To accomplish this, an army of health workers, from the World Health Organization (WHO), UNICEF, and the Indian government, blanket Uttar Pradesh’s high-risk areas with polio booths and door-to-door visits. After 27 years, their efforts have begun to pay off. Last year, India didn’t report a single new case of the disease.

In fact, the last confirmed case of poliomyelitis was an 18-month-old girl from the Howrah district of Kolkata in West Bengal—far from the hotbed of polio. To date, the focus has been on Uttar Pradesh and Bihar, two states known for dense population, low incomes, and poor sanitation. Just three years ago, decades into the campaign, Uttar Pradesh and Bihar still produced more than 700 cases of polio. In 1985, when GPEI began, India had 150,000 cases.

Mohd Umar, polio coordinator for Uttar Pradesh, makes his rounds with a recently vaccinated child. (Photo by Esha Chhabra) 
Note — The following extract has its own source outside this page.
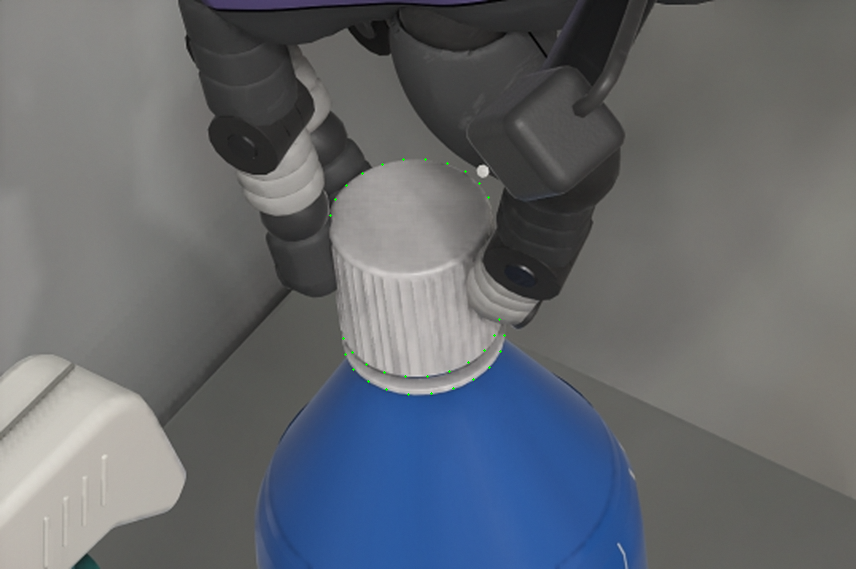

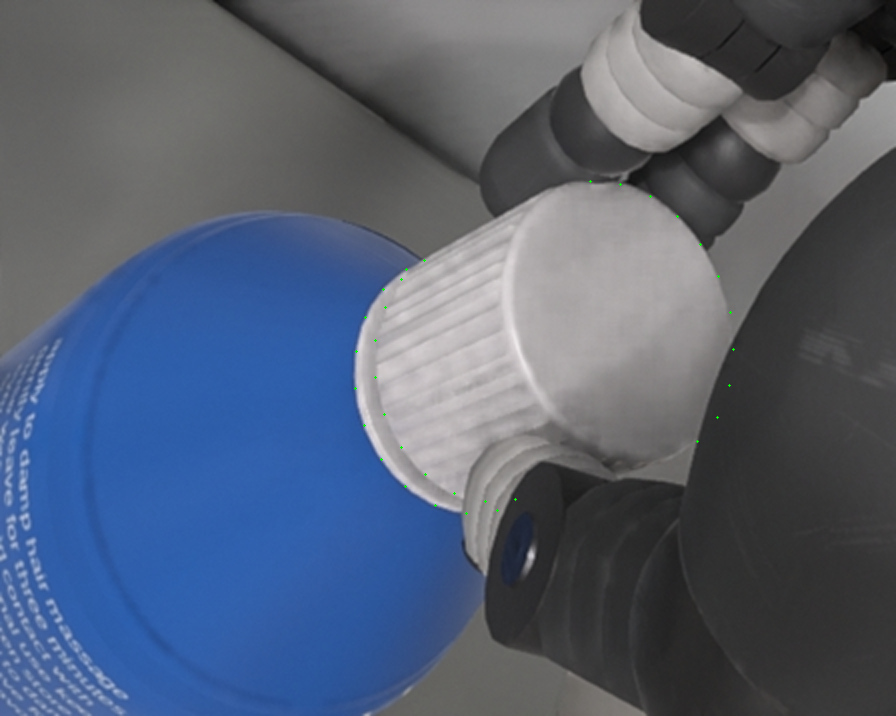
Driving from Delhi to Uttar Pradesh, it’s easy to see how disease can spread. People are in constant supply. The state has a population of approximately 200 million people, or two-thirds of the US population. They live with an endless maze of open sewers, piles of trash, and pools of stagnant water; it’s evident why polio survived for so many years here. Transmitted through contact with fecal matter, the virus can survive in the gut for a month, without showing any signs. An infected child can infect 200 more in the area, and the cycle continues, enveloping a community quickly.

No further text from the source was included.